Imaginez un peu la déception de ces pauvres locataires qui allaient demander l'aide de ceux qu'ils ont placés là pour nous diriger, ou plutôt pour nous aider à avoir le moyen de vivre dans la société.
Plus d'une centaine ont dû rebrousser chemin en bougonnant contre le maire et les échevins. Une grande partie de la délégation est revenue à la salle des Syndicats Catholiques.
Nous avons essayé de rejoindre le maire par téléphone. On m'a répondu qu'il était rendu au parlement de Québec, à la demande de M. Adélard Godbout, pour assister à un caucus très important du parti libéral. Cependant, un autre appel téléphonique nous fait savoir qu'il est chez lui. Je rappelle ; on répond qu'il est sorti. Nous nous rendons chez lui, par l'entremise d'un échevin. Il est chez lui, mais il ne veut pas nous recevoir...
René DE BLOIS
★ ★ ★
Le mouvement créditiste est maintenant lancé à St-Grégoire de Montmorency, et avant longtemps maire et échevins seront visibles et accessibles.
La doctrine créditiste éclaire tout, même, semble-t-il, la lecture de l'Évangile. Toujours est-il qu'un abonné de Ste-Clothilde de Beauce nous écrivait le mois dernier :
"En lisant l'évangile d'aujourd'hui, quatrième dimanche de Carême, je me suis demandé : Notre-Seigneur était-il créditiste ?
« Voyant la foule qui l'avait suivi au delà de la mer de Galilée, il en eut pitié et ne voulut pas la congédier sans lui donner à manger. » Et dans un pays où il ne se trouvait que de l'herbe, il rassasia 7,000 personnes par la multiplication des pains, en créant et faisant distribuer l'abondance.
"Le miracle de l'abondance produite paraît assez bien se perpétuer au Canada, où rien ne manque pour satisfaire pleinement les nécessités des hommes. Mais la distribution ne se fait pas, comme elle se fit ce jour-là, parce que ceux qui contrôlent la distribution ne sont pas les apôtres obéissant au Maître, mais des maîtres sans cœur laissant l'abondance sous clef.
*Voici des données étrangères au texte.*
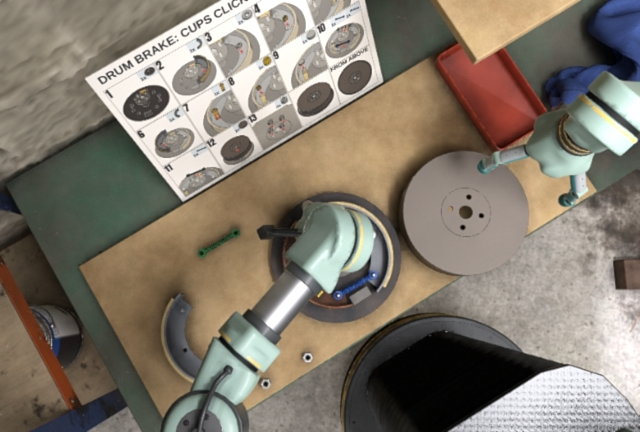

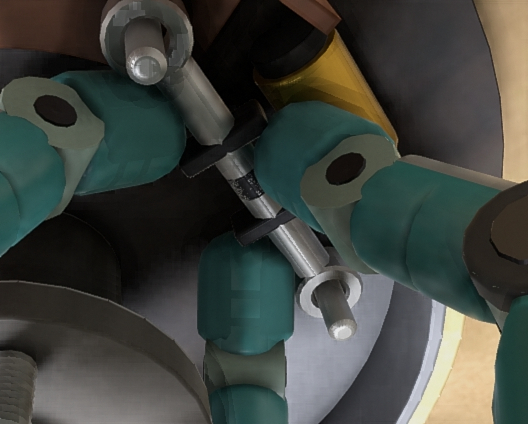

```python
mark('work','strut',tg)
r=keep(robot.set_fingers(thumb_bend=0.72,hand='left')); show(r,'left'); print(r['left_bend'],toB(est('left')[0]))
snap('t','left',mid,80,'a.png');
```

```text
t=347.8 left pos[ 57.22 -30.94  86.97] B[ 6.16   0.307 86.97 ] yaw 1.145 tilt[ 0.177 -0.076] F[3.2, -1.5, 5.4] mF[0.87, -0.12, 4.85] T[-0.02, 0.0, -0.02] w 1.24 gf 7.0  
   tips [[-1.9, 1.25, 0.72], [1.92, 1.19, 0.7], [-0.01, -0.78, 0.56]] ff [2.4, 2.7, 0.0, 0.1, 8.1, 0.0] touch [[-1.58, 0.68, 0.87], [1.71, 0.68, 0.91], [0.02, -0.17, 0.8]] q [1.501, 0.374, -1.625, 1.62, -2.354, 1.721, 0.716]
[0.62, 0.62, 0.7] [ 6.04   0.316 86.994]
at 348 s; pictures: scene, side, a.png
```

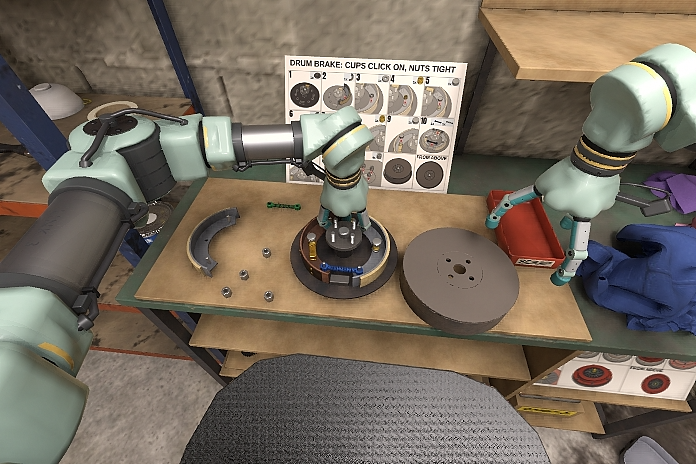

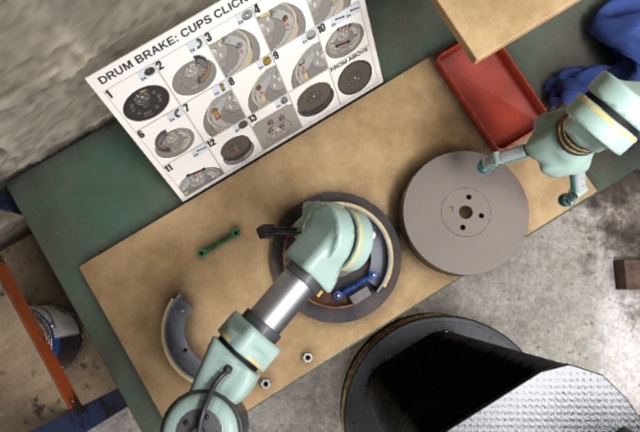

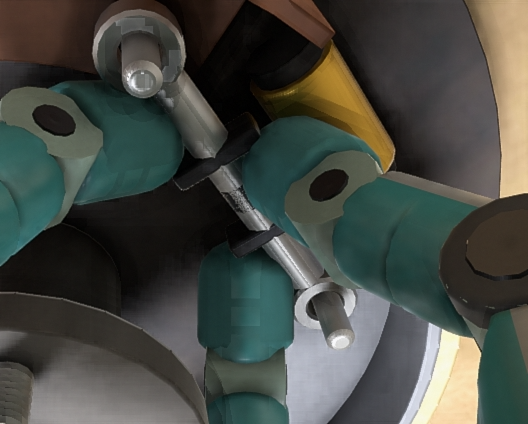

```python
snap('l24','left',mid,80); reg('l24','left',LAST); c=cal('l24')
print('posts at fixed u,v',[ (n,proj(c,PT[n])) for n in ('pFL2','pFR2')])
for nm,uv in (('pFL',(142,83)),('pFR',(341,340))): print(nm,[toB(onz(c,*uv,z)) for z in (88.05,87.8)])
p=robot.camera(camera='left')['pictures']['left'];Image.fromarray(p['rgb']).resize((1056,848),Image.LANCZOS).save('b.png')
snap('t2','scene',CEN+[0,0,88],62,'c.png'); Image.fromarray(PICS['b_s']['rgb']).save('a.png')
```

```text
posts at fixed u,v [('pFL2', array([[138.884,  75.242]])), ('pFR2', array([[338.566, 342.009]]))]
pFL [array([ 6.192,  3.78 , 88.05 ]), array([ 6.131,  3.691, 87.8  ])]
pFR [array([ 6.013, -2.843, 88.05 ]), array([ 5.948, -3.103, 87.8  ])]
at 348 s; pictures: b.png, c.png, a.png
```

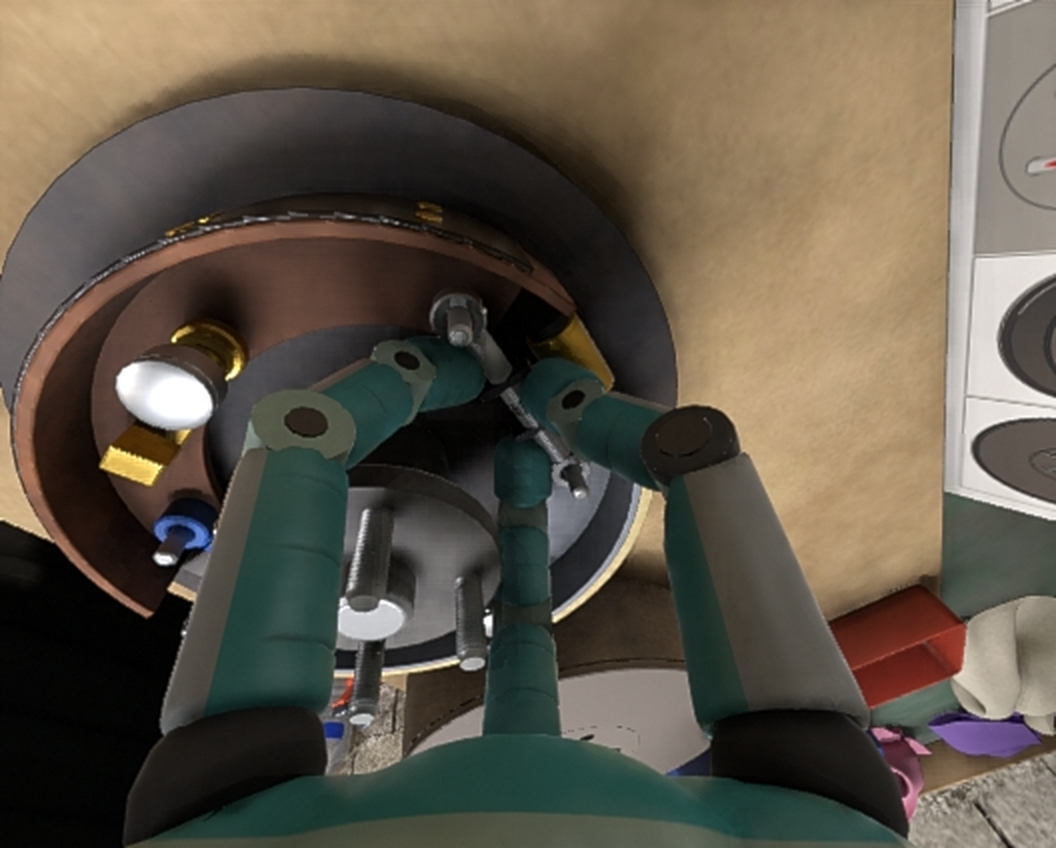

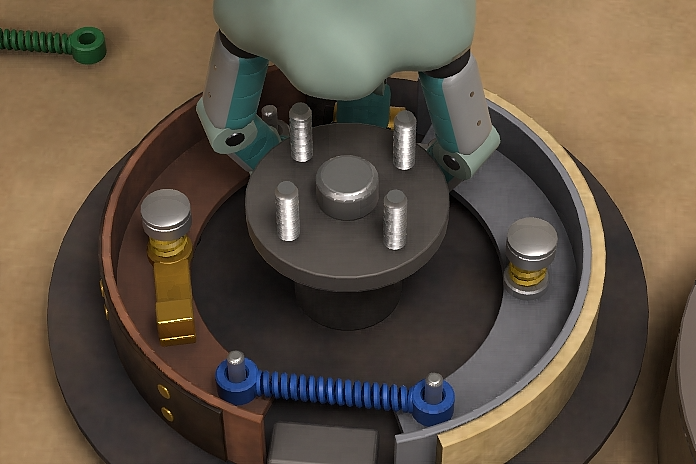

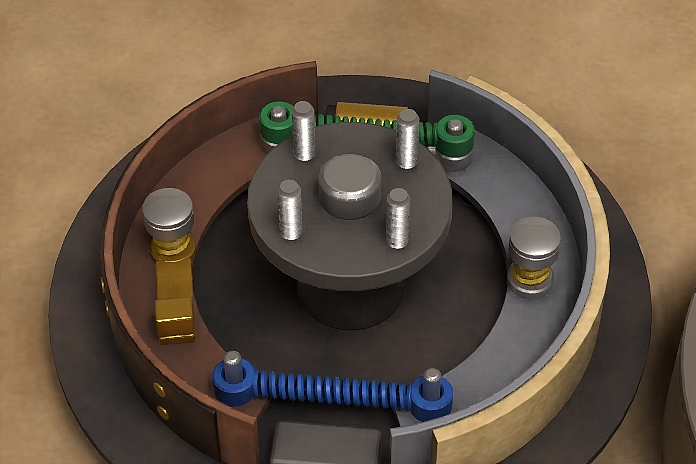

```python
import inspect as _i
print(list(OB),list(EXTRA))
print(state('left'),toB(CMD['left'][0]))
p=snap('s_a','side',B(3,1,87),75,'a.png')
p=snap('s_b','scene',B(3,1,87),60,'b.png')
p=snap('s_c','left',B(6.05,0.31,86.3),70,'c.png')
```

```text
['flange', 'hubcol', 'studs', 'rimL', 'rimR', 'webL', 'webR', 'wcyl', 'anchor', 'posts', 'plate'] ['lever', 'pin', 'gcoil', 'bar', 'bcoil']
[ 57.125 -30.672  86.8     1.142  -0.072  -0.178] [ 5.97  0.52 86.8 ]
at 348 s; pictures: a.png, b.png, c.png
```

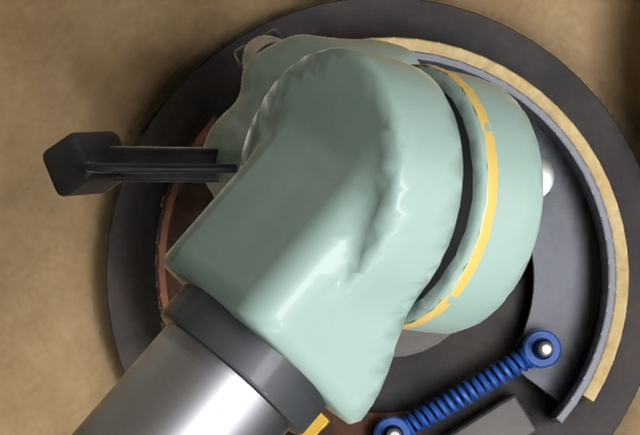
"Et dans notre bonne province catholique de Québec, où l'on devrait prolonger un peu les exemples du divin Maître, on préfère laisser gaspiller et se perdre des biens utiles plutôt que de permettre à ceux qui en ont besoin de les obtenir.
"Que dirait-on d'un père de famille qui laisserait sa femme et ses enfants dans le besoin alors que son grenier et sa dépense regorgeraient de provisions ?"
★ ★ ★
Notre-Seigneur était certainement créditiste dans le véritable sens du terme. C'est pourquoi son Église place à la disposition des fidèles un trésor commun où elle les invite tous à puiser largement pour combler leurs besoins.
Dans sa nature humaine, Notre-Seigneur portait le cœur le plus créditiste qui se puisse concevoir. Quand aurons-nous des chefs de gouvernement formés à la charité de ce cœur et qui oseront dire :
"J'ai pitié de ces gens, qu'ils aient immédiatement à manger."
Mais ce n'est pas ce qu'on enseigne à l'école de Banco, et Banco a supplanté l'Évangile.